James Thomas Engineering
- James Thomas Engineering Logo
- Industry: Entertainment rigging and Stage lighting
- Founded: Bishampton, England (February 1977)
- Founder: James Thomas, John Walters
- Headquarters: Worcester, United Kingdom
- Number of locations: 2
- Area served: Worldwide
- Products: PixelRange Fixtures; General Purpose Truss;
- Website: www.jamesthomas.co.uk

= James Thomas Engineering =

James Thomas Engineering (JTE) is a British manufacturing company based in Worcester, Worcestershire. From 1990, the company also has offices in Knoxville, Tennessee. The company manufactures stage lighting equipment and stage rigging equipment, such as trusses, PAR lamp enclosures and more recently LED stage lighting equipment.

==History==
James Thomas Engineering was formed in February 1977 in a small garage in Bishampton, England by James Thomas and John Walters, manufacturing spun aluminium par lanterns. In 1978 it moved to Pershore and started manufacturing truss.
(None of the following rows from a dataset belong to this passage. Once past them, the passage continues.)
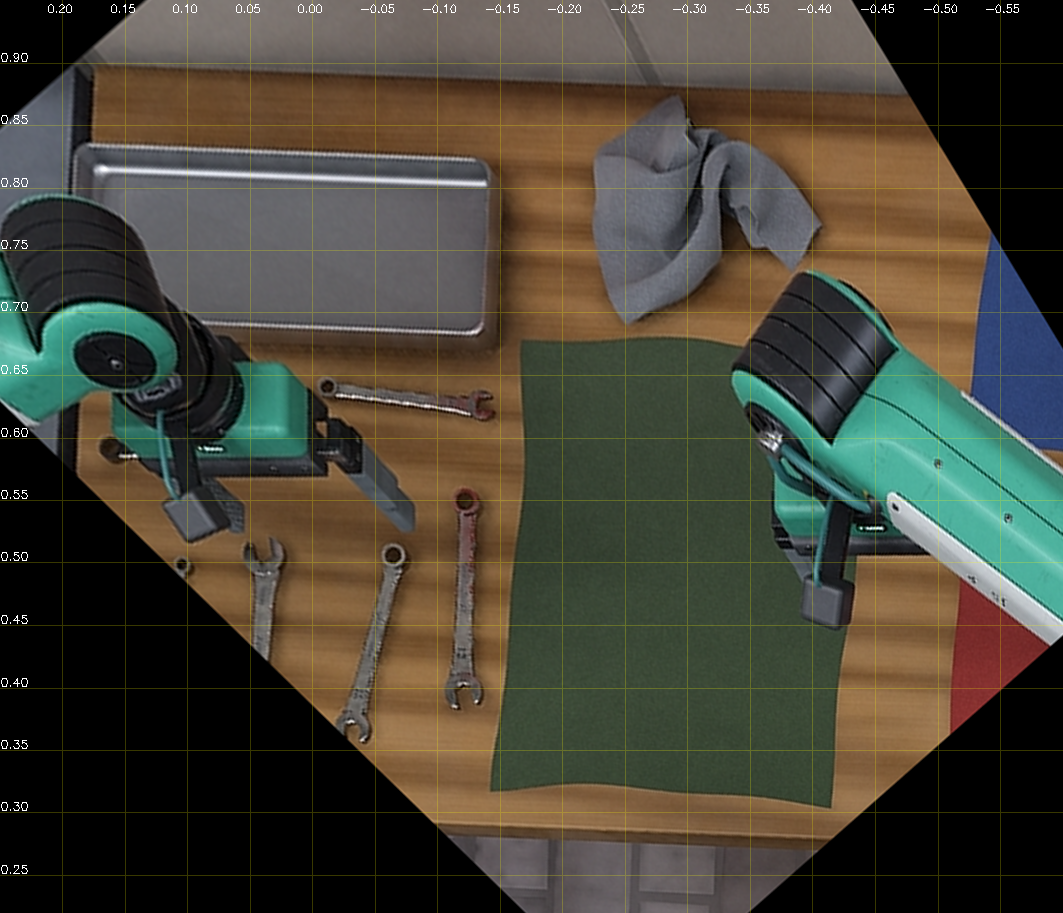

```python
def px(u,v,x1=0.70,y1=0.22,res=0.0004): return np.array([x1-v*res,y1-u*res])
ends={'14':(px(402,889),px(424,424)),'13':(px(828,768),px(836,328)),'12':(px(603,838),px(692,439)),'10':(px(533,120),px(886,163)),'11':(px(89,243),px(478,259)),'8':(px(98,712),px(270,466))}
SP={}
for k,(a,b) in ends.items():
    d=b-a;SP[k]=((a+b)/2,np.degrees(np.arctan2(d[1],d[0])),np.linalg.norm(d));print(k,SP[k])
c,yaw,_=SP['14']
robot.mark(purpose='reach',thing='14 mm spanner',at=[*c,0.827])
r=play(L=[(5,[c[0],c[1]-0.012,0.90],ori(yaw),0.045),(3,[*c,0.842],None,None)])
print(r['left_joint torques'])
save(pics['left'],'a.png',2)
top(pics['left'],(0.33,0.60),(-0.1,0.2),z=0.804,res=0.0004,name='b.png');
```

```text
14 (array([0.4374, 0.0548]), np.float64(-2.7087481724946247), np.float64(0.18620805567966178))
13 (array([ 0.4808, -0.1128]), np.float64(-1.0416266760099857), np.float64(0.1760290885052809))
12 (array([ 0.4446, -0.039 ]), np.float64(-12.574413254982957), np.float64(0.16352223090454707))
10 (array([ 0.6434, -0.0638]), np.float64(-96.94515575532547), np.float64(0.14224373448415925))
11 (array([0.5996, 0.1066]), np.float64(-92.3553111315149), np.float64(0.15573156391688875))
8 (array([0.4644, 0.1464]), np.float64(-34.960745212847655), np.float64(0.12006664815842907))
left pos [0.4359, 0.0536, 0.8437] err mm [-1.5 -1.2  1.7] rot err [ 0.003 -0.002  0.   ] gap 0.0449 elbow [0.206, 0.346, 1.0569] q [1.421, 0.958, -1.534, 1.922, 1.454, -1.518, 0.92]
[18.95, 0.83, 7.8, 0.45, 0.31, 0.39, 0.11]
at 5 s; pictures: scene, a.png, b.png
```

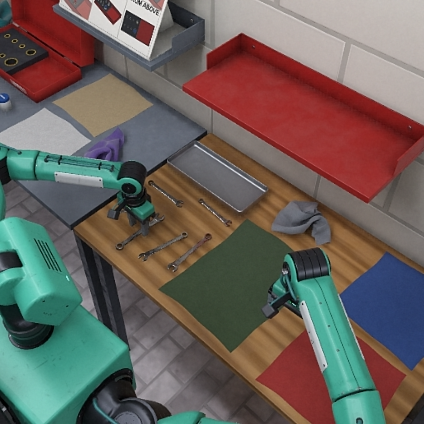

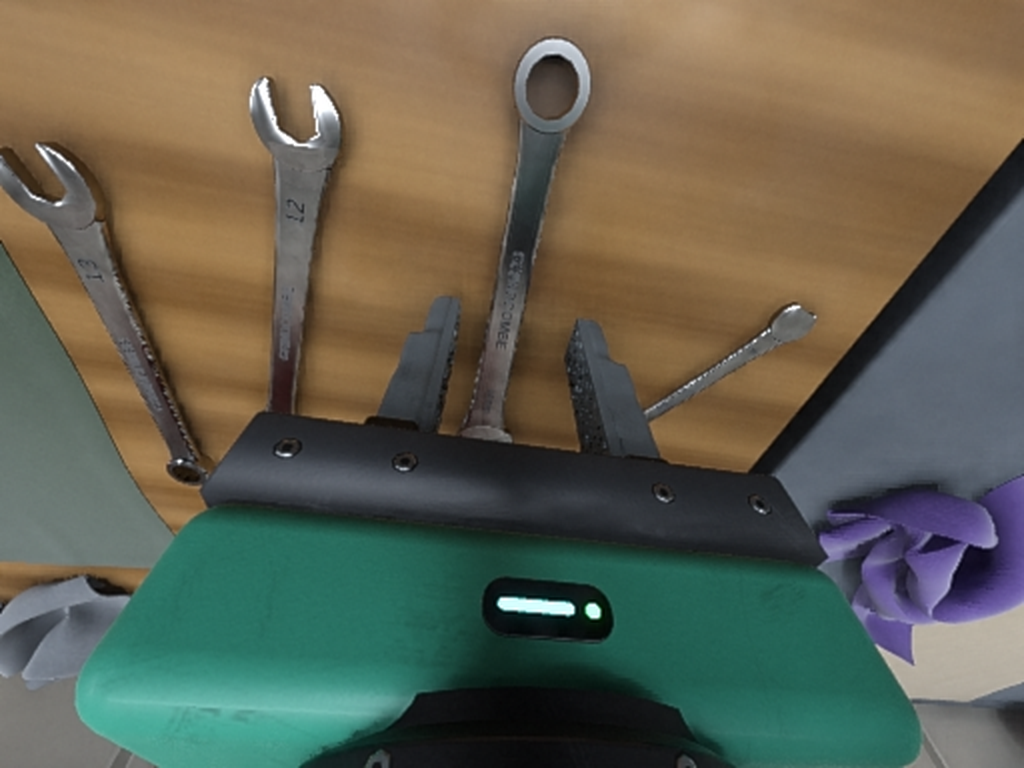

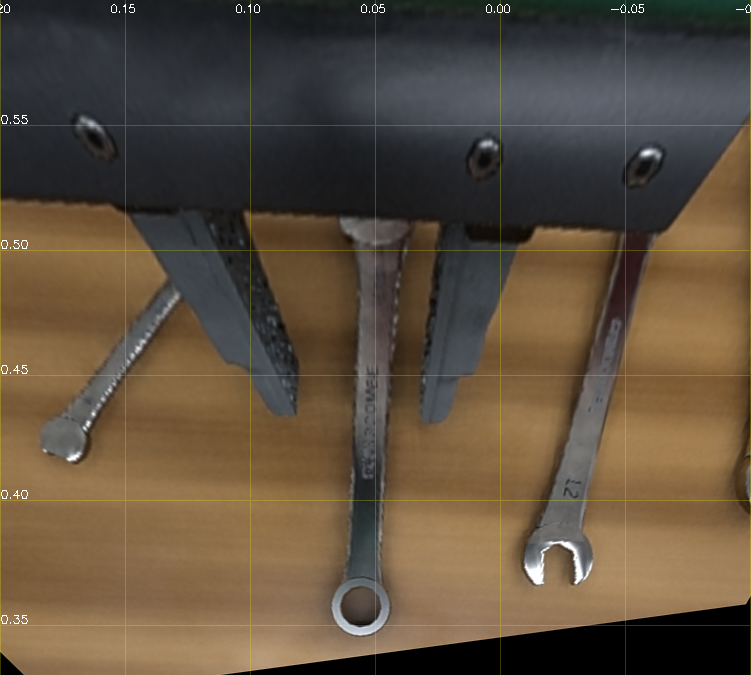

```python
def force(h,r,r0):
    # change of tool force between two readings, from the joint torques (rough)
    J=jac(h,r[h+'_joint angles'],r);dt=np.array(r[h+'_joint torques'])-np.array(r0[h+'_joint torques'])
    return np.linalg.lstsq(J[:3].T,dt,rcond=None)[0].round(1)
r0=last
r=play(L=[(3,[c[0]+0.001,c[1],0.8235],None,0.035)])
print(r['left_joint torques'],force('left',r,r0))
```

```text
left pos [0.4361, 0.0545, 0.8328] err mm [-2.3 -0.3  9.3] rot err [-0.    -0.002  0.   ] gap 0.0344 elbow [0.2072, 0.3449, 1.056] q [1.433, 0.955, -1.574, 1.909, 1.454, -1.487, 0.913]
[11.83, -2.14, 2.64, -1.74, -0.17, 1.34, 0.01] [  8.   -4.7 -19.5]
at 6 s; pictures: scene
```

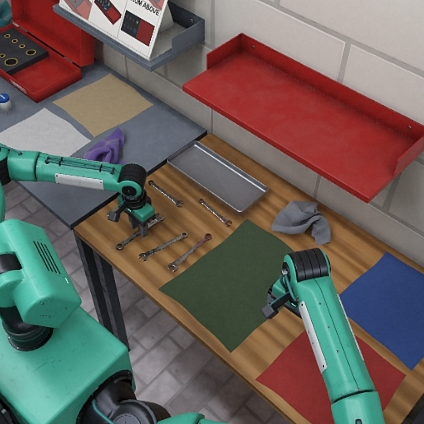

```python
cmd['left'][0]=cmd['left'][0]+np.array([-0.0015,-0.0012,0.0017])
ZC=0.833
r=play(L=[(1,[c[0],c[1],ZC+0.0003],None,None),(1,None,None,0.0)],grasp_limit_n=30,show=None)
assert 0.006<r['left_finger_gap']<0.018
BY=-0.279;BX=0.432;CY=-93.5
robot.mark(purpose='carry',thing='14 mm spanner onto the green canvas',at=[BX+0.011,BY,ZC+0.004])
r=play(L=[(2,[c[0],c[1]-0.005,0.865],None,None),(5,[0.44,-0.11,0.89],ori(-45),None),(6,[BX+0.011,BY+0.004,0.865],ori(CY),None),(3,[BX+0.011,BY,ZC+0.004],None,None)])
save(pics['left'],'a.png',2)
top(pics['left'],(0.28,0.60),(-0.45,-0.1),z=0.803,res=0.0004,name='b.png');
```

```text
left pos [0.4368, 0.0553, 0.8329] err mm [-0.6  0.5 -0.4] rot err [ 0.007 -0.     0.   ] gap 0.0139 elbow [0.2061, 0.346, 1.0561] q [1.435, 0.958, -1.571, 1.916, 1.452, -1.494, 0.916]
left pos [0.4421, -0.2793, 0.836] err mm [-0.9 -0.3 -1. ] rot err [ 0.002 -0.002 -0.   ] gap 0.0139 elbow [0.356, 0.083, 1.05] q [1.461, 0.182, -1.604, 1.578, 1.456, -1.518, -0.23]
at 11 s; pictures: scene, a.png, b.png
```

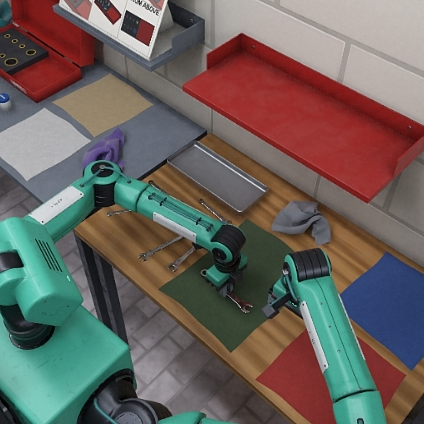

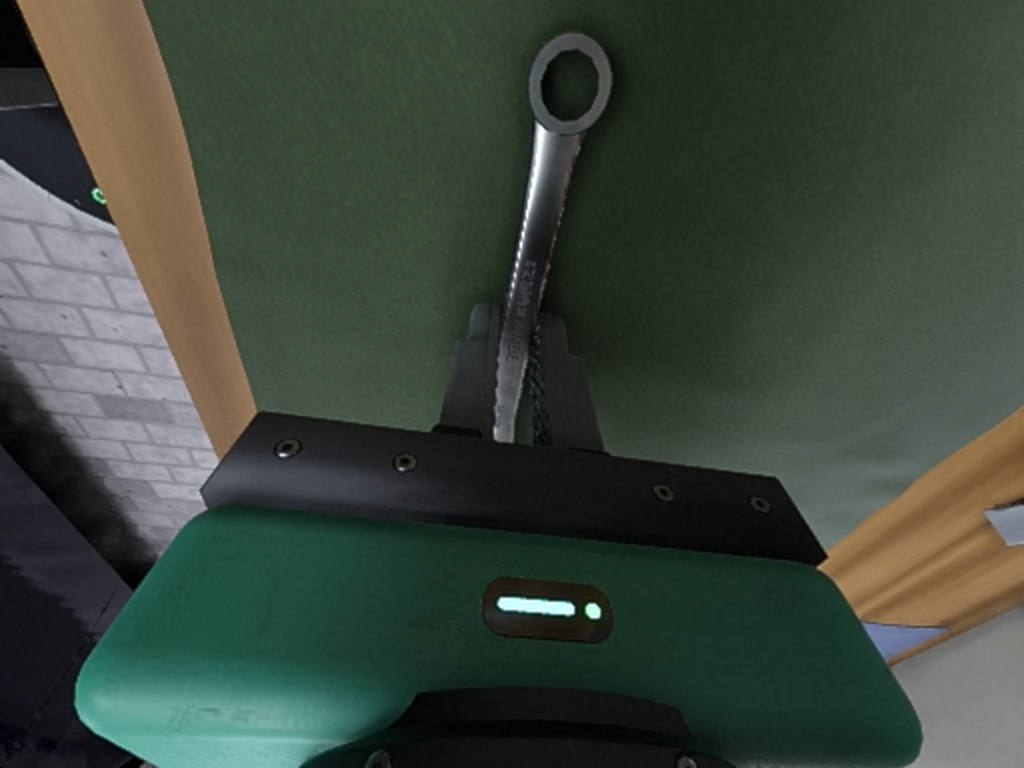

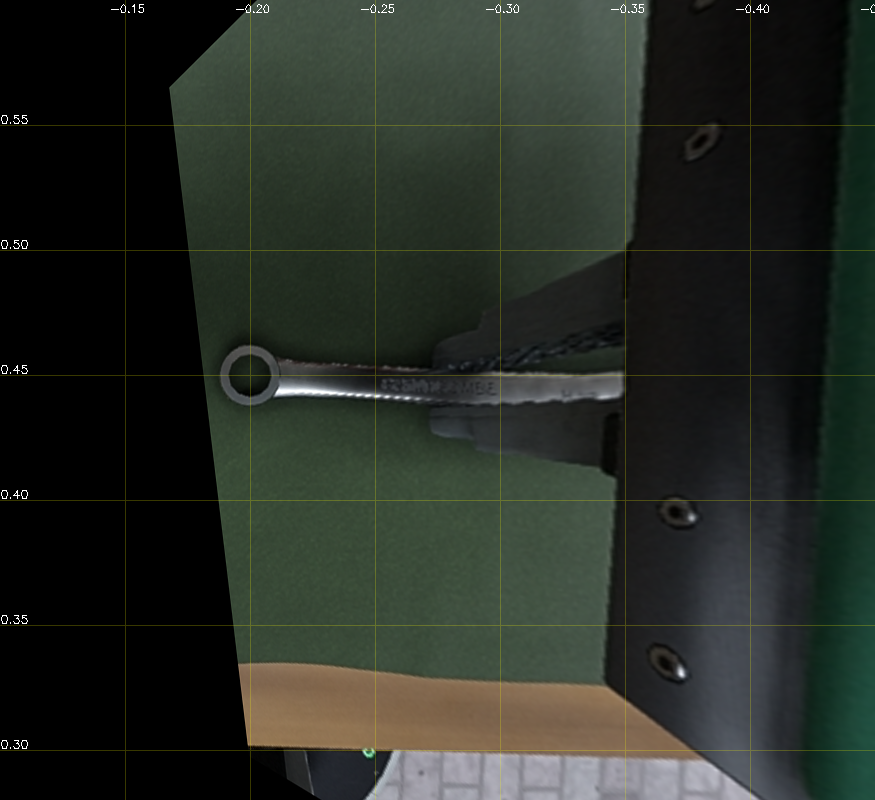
It developed a pre-rigged truss system in 1983 and relocated to larger premises in Pershore in 1984. In 1990 JTE opened a USA office for manufacturing truss.

In July 2000 the UK office relocated again to a larger 52,700 square foot facility in Worcester and in October 2001 the USA site relocated to a 30,000 square foot facility.

In 2002 the company started manufacturing LED stage lighting fixtures as part of a product range known as PixelRange, including the 1044 PixelLine fixture.

==Indiana State Fair==

James Thomas Engineering was implicated in a number of lawsuits arising as a result of the Indiana State Fair stage collapse in 2011.